Un beso, una mirada y el sentimiento, que nunca podría vivir sin ella, golpeándole el pecho como un ariete, dejándolo sin ninguna idea de cómo salir de esa situación, sin tener que huir como sombras en la noche.
- ¿Qué estas embarazada? – pregunto de nueva cuenta, intentando recordar cómo y dónde había pasado, eso, no es que él y Mabel lo hicieran cada dos horas, pero según podía recordar, siempre habían intentado hacerlo en sus días seguros, joder, ahora podía recordar algo, mierda, mierda, mierda, había sido después de la fiesta de Zack, en esa ocasión habían llegado algo tarde, demasiado tarde, teniendo que dormir en el garaje para no despertar a sus padres, había sido una de las pocas veces, donde ni él se preocupó por usar condón ni ella, por verificar si era un día seguro.
Se sonrojo al pensar que su primer hijo, había sido engendrado sobre la cama del perro y un tapete de automóvil deslavado.
-¿Estas bien? – pregunto la chica, con una mirada, que era fácil de entender, estaba asustada, más que asustada, estaba aterrada, era algo no planeado, ni si quiera los dos sabían bien si lo que tenían era duradero o simple calentura, y ahora un bebe, ¿Qué dirían sus amigas? ¿Qué dirían sus padres? ¿Qué diría el mundo en general?
- Yo – la voz de Mabel lo regreso del extraño mundo que era la auto culpa y el regocijo que todo hombre siente al saber que su semilla no es estéril – puedo abortar – las palabras se le quebraron en la boca a la castaña mientras su hermano sentía una corriente fría recorrer su columna vertebral.
Abortar, la palabra le sonaba con demasiado énfasis, pero si ella abortaba, no solo estaba en riesgo la salud del feto, si no la de su hermana, y peor a un sería un secreto que a la larga los consumiría lenta pero inexorablemente sus vidas.
- No – replico el chico atrayéndola hacia sus brazos – nunca vuelvas a decir eso entendisteis – replico mientras la cargaba y entraba a la casa, dándole gracias al cielo que sus padres estuvieran trabajando, sonrió al momento en que Mabel se refugiaba entre sus brazos y empezaba a llorar, a un que no sabía bien si era de felicidad o de ansiedad.
Había tomado una decisión y si sus padres no entendían lo que ellos tenían si el mundo no entendía lo que ellos tenían, entonces por qué seguir viviendo bajo esa realidad, sonrió al momento de dejar a la chica en el sillón tomaba las llaves de su motocicleta.
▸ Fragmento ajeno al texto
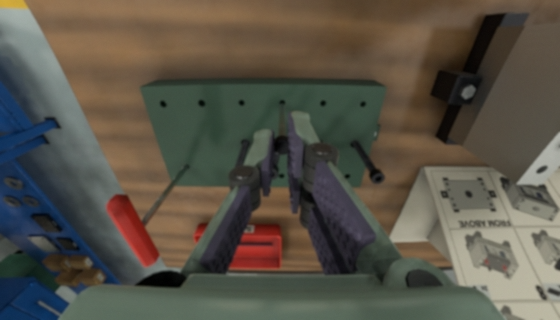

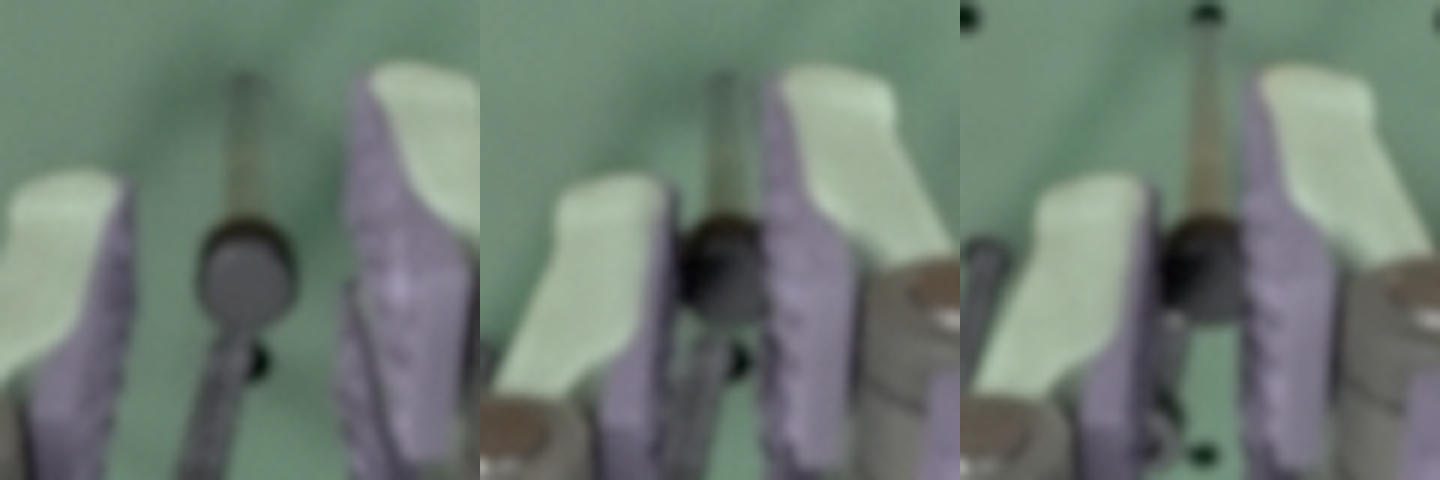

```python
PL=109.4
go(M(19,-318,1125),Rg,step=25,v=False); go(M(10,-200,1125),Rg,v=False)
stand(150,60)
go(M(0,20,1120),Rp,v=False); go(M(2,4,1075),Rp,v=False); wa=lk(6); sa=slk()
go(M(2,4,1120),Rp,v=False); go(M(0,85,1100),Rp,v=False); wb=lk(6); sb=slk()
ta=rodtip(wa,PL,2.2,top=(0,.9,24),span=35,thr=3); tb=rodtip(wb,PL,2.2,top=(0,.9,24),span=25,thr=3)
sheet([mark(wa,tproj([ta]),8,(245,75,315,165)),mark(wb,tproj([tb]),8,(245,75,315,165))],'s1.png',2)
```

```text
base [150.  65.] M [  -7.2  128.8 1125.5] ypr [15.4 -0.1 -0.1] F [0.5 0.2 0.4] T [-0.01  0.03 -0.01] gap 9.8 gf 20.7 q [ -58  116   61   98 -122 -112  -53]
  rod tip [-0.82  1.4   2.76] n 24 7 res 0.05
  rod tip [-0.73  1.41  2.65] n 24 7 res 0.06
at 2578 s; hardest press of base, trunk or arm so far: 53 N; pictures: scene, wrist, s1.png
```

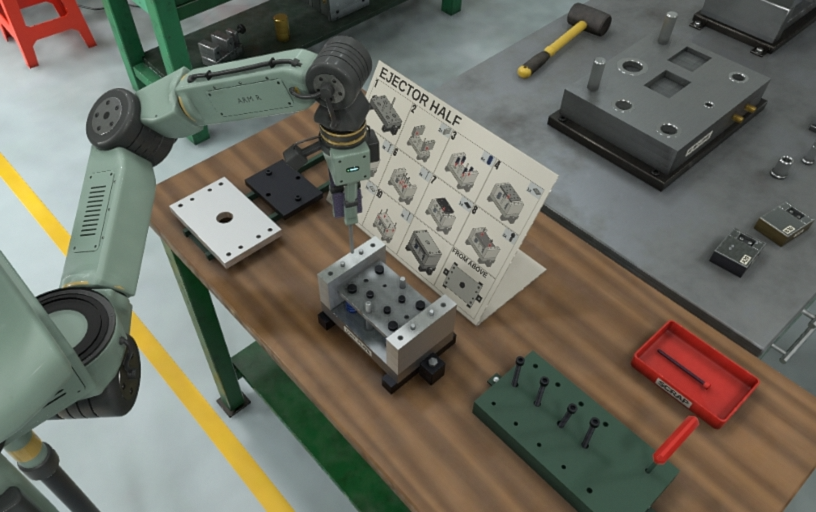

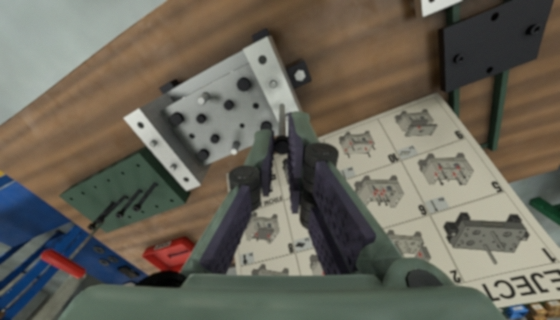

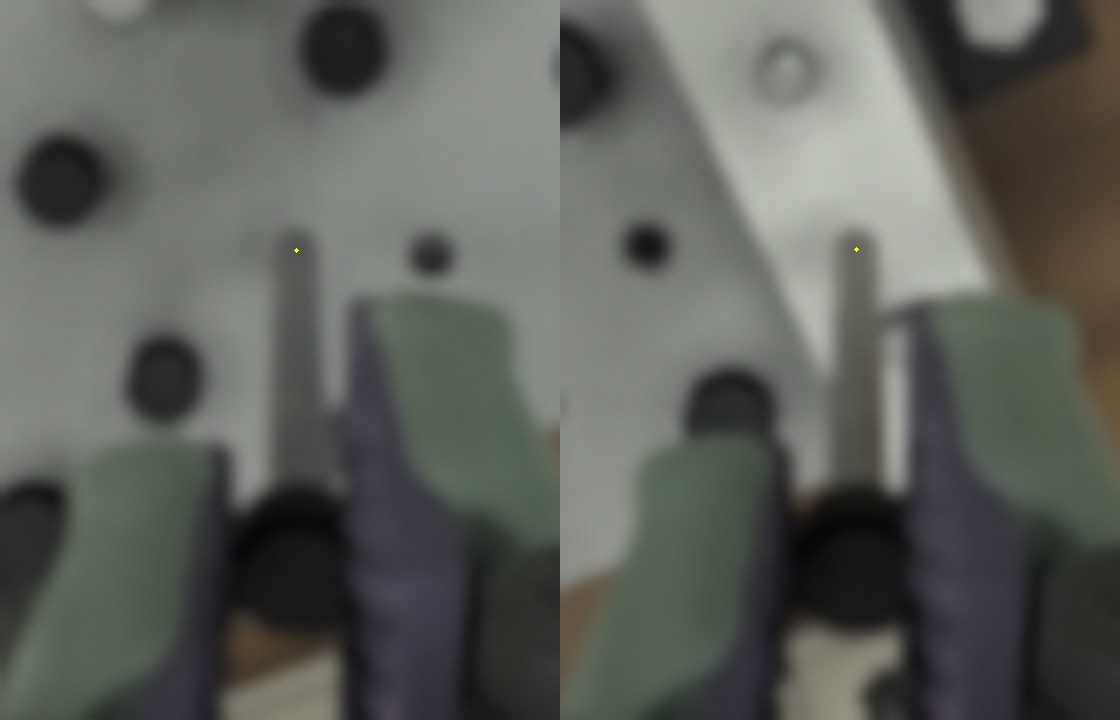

- Empaca – repuso sonriendo – empaca todo lo que puedas meter en dos maletas – exclamo ahora agachándose para poder besar a su mujer – porque nos fugaremos esta noche – explico tocándola un poco más de lo que se podía considerar apropiado para dos hermanos - entendido –
- Si – susurro la chica completamente sonrojada, al momento de que su cerebro empezaba a comprender que desde ahora, eran ellos tres contra el mundo.